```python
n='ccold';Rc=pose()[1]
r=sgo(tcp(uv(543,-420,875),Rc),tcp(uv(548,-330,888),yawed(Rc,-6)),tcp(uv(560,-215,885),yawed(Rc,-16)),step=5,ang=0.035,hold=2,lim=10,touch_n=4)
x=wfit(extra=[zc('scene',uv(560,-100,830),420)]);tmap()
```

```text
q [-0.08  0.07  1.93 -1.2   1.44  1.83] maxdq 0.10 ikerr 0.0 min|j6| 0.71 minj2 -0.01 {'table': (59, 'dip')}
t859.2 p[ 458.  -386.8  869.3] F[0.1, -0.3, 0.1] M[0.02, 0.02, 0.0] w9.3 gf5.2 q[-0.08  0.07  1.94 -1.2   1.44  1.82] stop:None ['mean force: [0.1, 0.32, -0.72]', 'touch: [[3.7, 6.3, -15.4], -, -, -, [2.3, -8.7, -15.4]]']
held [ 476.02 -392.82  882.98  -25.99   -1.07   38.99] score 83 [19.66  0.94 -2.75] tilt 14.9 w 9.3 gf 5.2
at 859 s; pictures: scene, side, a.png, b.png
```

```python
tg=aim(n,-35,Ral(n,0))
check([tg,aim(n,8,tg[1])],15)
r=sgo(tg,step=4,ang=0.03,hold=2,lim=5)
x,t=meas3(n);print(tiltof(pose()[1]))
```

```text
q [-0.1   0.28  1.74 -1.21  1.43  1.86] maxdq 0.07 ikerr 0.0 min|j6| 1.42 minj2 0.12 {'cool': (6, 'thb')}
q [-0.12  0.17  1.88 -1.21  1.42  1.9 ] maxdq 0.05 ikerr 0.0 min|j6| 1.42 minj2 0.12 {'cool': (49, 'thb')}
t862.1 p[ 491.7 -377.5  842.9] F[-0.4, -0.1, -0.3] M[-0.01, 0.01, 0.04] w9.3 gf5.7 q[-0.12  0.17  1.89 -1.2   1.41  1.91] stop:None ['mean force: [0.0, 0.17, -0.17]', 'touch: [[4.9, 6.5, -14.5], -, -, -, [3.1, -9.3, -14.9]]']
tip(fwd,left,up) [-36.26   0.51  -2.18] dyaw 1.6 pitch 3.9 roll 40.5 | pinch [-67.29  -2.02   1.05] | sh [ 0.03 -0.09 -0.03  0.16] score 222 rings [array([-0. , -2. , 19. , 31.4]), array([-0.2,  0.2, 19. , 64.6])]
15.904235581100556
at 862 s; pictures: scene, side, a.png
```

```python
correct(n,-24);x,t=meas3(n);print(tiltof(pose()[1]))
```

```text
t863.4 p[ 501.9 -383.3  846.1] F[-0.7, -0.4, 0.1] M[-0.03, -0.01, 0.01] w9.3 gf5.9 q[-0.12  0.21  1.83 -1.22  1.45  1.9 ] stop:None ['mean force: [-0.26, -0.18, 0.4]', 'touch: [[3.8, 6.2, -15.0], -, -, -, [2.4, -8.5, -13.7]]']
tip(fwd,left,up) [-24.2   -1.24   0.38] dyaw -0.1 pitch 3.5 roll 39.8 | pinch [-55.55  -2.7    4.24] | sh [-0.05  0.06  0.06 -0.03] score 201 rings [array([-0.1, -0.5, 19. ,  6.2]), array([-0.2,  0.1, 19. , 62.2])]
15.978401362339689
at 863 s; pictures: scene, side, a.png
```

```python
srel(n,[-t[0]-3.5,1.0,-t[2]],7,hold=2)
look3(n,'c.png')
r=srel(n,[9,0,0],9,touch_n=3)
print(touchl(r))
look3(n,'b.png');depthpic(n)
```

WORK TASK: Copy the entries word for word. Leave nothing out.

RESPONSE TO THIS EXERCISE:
```python
n='ccold';Rc=pose()[1]
r=sgo(tcp(uv(543,-420,875),Rc),tcp(uv(548,-330,888),yawed(Rc,-6)),tcp(uv(560,-215,885),yawed(Rc,-16)),step=5,ang=0.035,hold=2,lim=10,touch_n=4)
x=wfit(extra=[zc('scene',uv(560,-100,830),420)]);tmap()
```

```text
q [-0.08  0.07  1.93 -1.2   1.44  1.83] maxdq 0.10 ikerr 0.0 min|j6| 0.71 minj2 -0.01 {'table': (59, 'dip')}
t859.2 p[ 458.  -386.8  869.3] F[0.1, -0.3, 0.1] M[0.02, 0.02, 0.0] w9.3 gf5.2 q[-0.08  0.07  1.94 -1.2   1.44  1.82] stop:None ['mean force: [0.1, 0.32, -0.72]', 'touch: [[3.7, 6.3, -15.4], -, -, -, [2.3, -8.7, -15.4]]']
held [ 476.02 -392.82  882.98  -25.99   -1.07   38.99] score 83 [19.66  0.94 -2.75] tilt 14.9 w 9.3 gf 5.2
at 859 s; pictures: scene, side, a.png, b.png
```

```python
tg=aim(n,-35,Ral(n,0))
check([tg,aim(n,8,tg[1])],15)
r=sgo(tg,step=4,ang=0.03,hold=2,lim=5)
x,t=meas3(n);print(tiltof(pose()[1]))
```

```text
q [-0.1   0.28  1.74 -1.21  1.43  1.86] maxdq 0.07 ikerr 0.0 min|j6| 1.42 minj2 0.12 {'cool': (6, 'thb')}
q [-0.12  0.17  1.88 -1.21  1.42  1.9 ] maxdq 0.05 ikerr 0.0 min|j6| 1.42 minj2 0.12 {'cool': (49, 'thb')}
t862.1 p[ 491.7 -377.5  842.9] F[-0.4, -0.1, -0.3] M[-0.01, 0.01, 0.04] w9.3 gf5.7 q[-0.12  0.17  1.89 -1.2   1.41  1.91] stop:None ['mean force: [0.0, 0.17, -0.17]', 'touch: [[4.9, 6.5, -14.5], -, -, -, [3.1, -9.3, -14.9]]']
tip(fwd,left,up) [-36.26   0.51  -2.18] dyaw 1.6 pitch 3.9 roll 40.5 | pinch [-67.29  -2.02   1.05] | sh [ 0.03 -0.09 -0.03  0.16] score 222 rings [array([-0. , -2. , 19. , 31.4]), array([-0.2,  0.2, 19. , 64.6])]
15.904235581100556
at 862 s; pictures: scene, side, a.png
```

```python
correct(n,-24);x,t=meas3(n);print(tiltof(pose()[1]))
```

```text
t863.4 p[ 501.9 -383.3  846.1] F[-0.7, -0.4, 0.1] M[-0.03, -0.01, 0.01] w9.3 gf5.9 q[-0.12  0.21  1.83 -1.22  1.45  1.9 ] stop:None ['mean force: [-0.26, -0.18, 0.4]', 'touch: [[3.8, 6.2, -15.0], -, -, -, [2.4, -8.5, -13.7]]']
tip(fwd,left,up) [-24.2   -1.24   0.38] dyaw -0.1 pitch 3.5 roll 39.8 | pinch [-55.55  -2.7    4.24] | sh [-0.05  0.06  0.06 -0.03] score 201 rings [array([-0.1, -0.5, 19. ,  6.2]), array([-0.2,  0.1, 19. , 62.2])]
15.978401362339689
at 863 s; pictures: scene, side, a.png
```

```python
srel(n,[-t[0]-3.5,1.0,-t[2]],7,hold=2)
look3(n,'c.png')
r=srel(n,[9,0,0],9,touch_n=3)
print(touchl(r))
look3(n,'b.png');depthpic(n)
```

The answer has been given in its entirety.